Le peuple met l’armée devant ses responsabilités

Les manifestations impressionnantes qui ont eu lieu ce vendredi mettent le pouvoir algérien devant un dilemme terrible. Soit il répond à la volonté de changement radical  exprimée pacifiquement par le peuple algérien soit il prend la lourde responsabilité des dérapages qui pourraient se produire au risque de conduire le pays à l’inconnu. Le pouvoir est mis devant l’obligation de tirer les conclusions qui s’imposent du fait que les Algériens ont clairement montré qu’ils ne se satisfont plus des promesses du régime mais exigent la fin de ce dernier et le départ des anciennes figures discréditées. Mais que se passera-t-il si le pouvoir reste accroché à sa « feuille de route » ? La seule chose qui semble donner encore un peu d’espoir à ce pouvoir condamné définitivement par le peuple est le soutien dont il continue de bénéficier de la part de la France.  Mais les observateurs sont unanimes pour dire que la France ne pourra pas continuer à soutenir le régime indéfiniment.

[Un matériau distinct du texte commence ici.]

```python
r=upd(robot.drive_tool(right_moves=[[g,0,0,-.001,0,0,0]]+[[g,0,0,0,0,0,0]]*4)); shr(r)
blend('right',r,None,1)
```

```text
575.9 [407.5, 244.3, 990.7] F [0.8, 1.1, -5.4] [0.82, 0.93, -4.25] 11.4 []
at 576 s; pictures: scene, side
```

Le président Macron vient de mettre la pression sur ses alliés au pouvoir à Alger (le clan Bouteflika allié à l’occasion au chef des services de sécurité Bachir Tartag) en les appelant à régler au plus vite la crise. Sous-entendu, la France pourrait vite abandonner ses alliés si la crise perdurait au point de mettre en cause ses intérêts et peut-être sa sécurité. Dans cette situation dramatique, l’attention des observateurs se dirige vers la seule force capable de mettre fin au calvaire des Algériens, à savoir l’armée algérienne. Le commandement de l’ANP s’est montré jusqu’à présent prudent, voire trop prudent au point que sa position risque d’apparaître de plus en plus comme un soutien aux magouilles du clan présidentiel alors que des sources officieuses indiquent que les chefs de l’armée ne sont pas du tout d’accord avec la prolongation du quatrième mandat du président Bouteflika dans la mesure où elle constitue une entorse grave à la Constitution algérienne qui ne prévoit pas une telle prolongation, en tout cas pas dans ces conditions.

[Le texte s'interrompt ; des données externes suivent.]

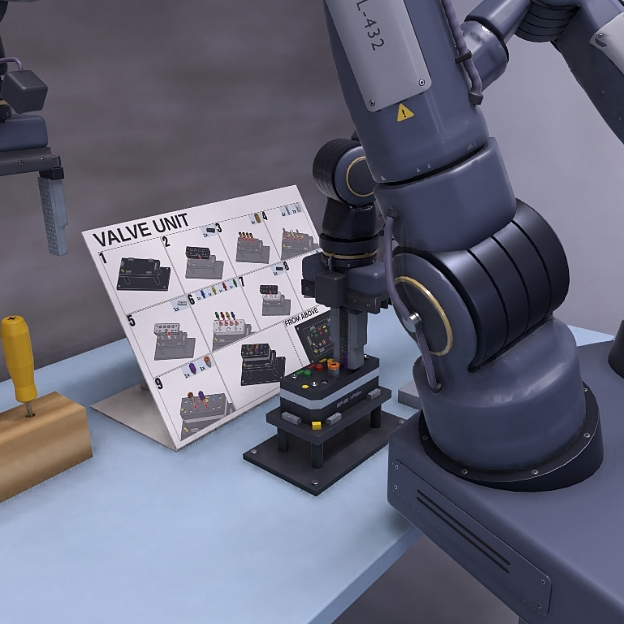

Jusqu’ici, le commandement de l’ANP s’est gardé d’ intervenir directement dans le processus de règlement de la crise qui a donné lieu à une « feuille de route » complètement en décalage avec les attentes populaires et ce, pour éviter de donner des prétextes à l’ingérence des puissances étrangères qui se méfient de l’armée algérienne en raison de ses positions souverainistes. Ce n’est pas un hasard si des sites et des chaînes YouTube animés par les services français et marocains cherchent ces derniers jours à discréditer le chef d’état-major de l’ANP au moyen de campagnes de désinformation plus ou moins soft relayées malheureusement par des pseudo-opposants algériens irresponsables. Mais si la crise devait durer et s’aggraver, le commandement de l’ANP saura prendre ses responsabilités, assurent certains observateurs, surtout qu’il n’est pas dit que la France elle-même ne finira pas par lâcher le clan Bouteflika et se ranger à l’idée que seule l’armée algérienne est capable d’éviter à l’Algérie la menace d’un chaos qui risque de n’épargner aucun pays de la région.